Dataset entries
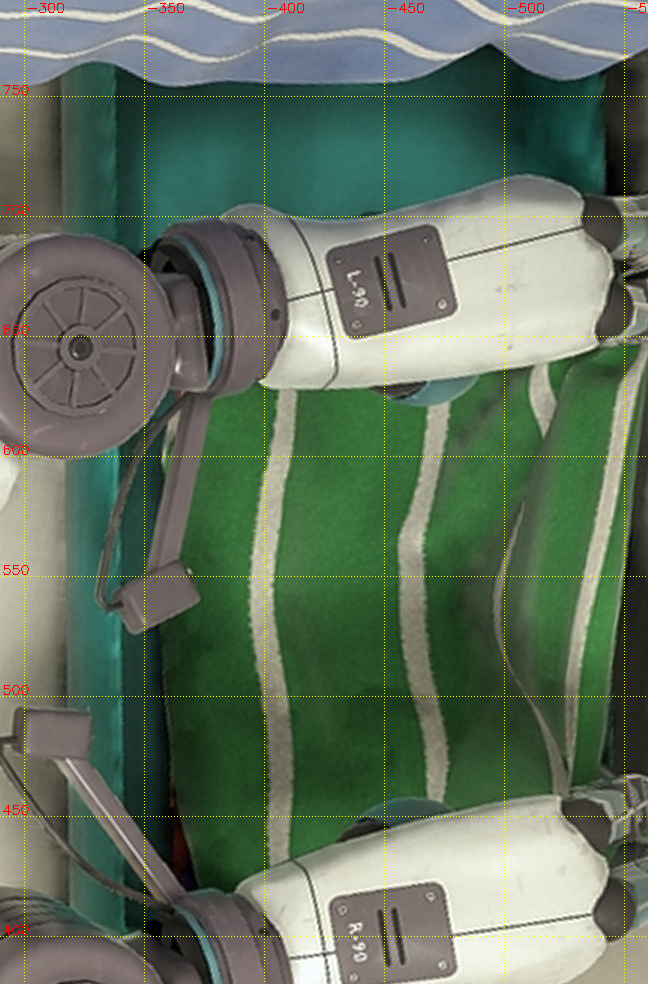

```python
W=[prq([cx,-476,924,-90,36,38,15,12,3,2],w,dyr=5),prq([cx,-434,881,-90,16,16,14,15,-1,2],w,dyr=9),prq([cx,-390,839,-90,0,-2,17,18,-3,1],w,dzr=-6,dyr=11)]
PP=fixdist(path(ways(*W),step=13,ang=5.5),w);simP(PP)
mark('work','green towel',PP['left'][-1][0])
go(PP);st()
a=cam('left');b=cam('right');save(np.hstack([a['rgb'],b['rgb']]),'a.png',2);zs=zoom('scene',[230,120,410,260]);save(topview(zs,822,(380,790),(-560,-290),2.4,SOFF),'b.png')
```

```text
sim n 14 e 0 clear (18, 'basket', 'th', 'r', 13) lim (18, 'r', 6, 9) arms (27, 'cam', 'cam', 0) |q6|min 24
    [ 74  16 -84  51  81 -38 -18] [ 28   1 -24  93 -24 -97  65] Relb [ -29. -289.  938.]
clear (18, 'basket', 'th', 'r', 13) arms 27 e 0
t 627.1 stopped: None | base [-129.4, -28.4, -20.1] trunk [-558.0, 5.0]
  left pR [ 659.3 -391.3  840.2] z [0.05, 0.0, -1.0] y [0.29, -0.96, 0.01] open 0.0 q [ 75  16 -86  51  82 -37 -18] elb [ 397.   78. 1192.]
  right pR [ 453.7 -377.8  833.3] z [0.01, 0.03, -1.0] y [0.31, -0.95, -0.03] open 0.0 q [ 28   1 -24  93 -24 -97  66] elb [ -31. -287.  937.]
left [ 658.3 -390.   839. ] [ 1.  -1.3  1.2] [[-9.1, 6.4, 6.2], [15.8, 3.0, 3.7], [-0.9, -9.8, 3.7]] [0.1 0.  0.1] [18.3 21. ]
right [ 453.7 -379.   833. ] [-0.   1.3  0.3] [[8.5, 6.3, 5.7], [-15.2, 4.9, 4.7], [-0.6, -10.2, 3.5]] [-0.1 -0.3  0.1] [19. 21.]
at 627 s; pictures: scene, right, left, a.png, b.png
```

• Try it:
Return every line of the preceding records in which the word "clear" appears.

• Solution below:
sim n 14 e 0 clear (18, 'basket', 'th', 'r', 13) lim (18, 'r', 6, 9) arms (27, 'cam', 'cam', 0) |q6|min 24
clear (18, 'basket', 'th', 'r', 13) arms 27 e 0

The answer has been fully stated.